『まっくろ』
高崎卓馬・作、黒井健・絵、講談社(講談社の創作絵本)、2021年
図工の時間。クラスのみんなが普通の絵を描く中で、一心不乱に画用紙全体を黒く塗りつぶしている男の子が。戸惑い、心配する周囲の大人たちをよそに、男の子は来る日も来る日も「まっくろ」な絵を描き続ける。やがてそれらが集められたとき、見えてきたのは・・・。
公共広告機構(現・ACジャパン)創立30周年CMとして製作され、2001年から翌年にかけて放映されるや大反響を呼び、内外から高く評価された秀作「IMAGINATION/WHALE」を、CMを手がけたクリエイティブ・ディレクターである高崎卓馬さんご自身が絵本化したものです。

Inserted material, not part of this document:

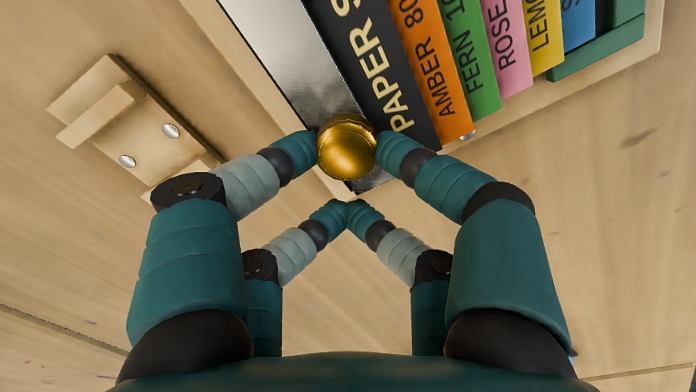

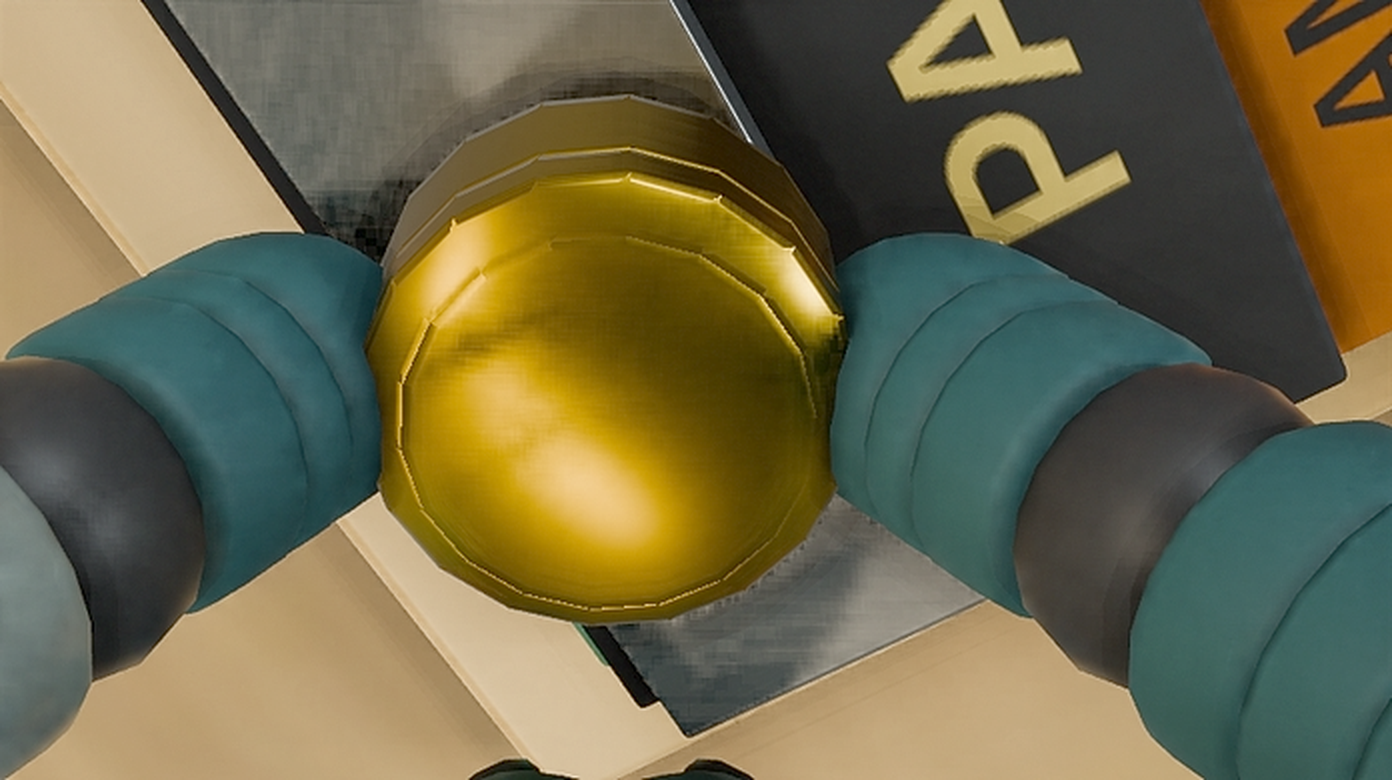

(元となったCM自体も素晴らしい作品ですので、ぜひこちらでご覧になってみてください。→ https://youtu.be/SNv4hBbu8K4 )
絵を手がけたのは、数多くの絵本で人気のある黒井健さん。CMにおけるインパクトある表現とは異なった、どこか静謐なトーンで描かれた絵が魅力的です。
そして、子どもの想像力が世界を豊かなものにする、ということを示してくれる、 CMとはちょっと違うラストには、なんだか目頭と胸が熱くなってきました。
CMを見たときと同様に、この『まっくろ』を読んでいるときにも、わたしは主人公の男の子に激しく感情移入しておりました。子どものときから、他者に意思や感情を伝えるのがあまり得意ではなかったわたしも、自分の考えや思いが誰にも理解されないまま、もどかしさと孤独感を覚えたことが、もう何度も何度もありましたから。
しかし、それとともにある種の罪悪感のような思いも湧いてまいりました。大人の貧弱な想像力ではとてもかなわないほど、スケールの大きな想像力と豊かな個性を持っている子どもたち。なのに、それを理解できないまま(あるいはハナから理解しようともせずに)自分たちの狭い視野の考え方や常識を押しつけては、知らず知らずのうちに子どもたちの想像力と個性を押しつぶしてしまっているのではないか・・・と。
「自分の思いを好きなように出していっていいんだよ」と、子どもたちの背中を押してくれるとともに、その子どもたちのスケールの大きな想像力と豊かな個性を尊重し、それらをのびのびと伸ばしていくことの大切さを、わたしたち大人の心にも訴えかけてくる、力のある絵本です。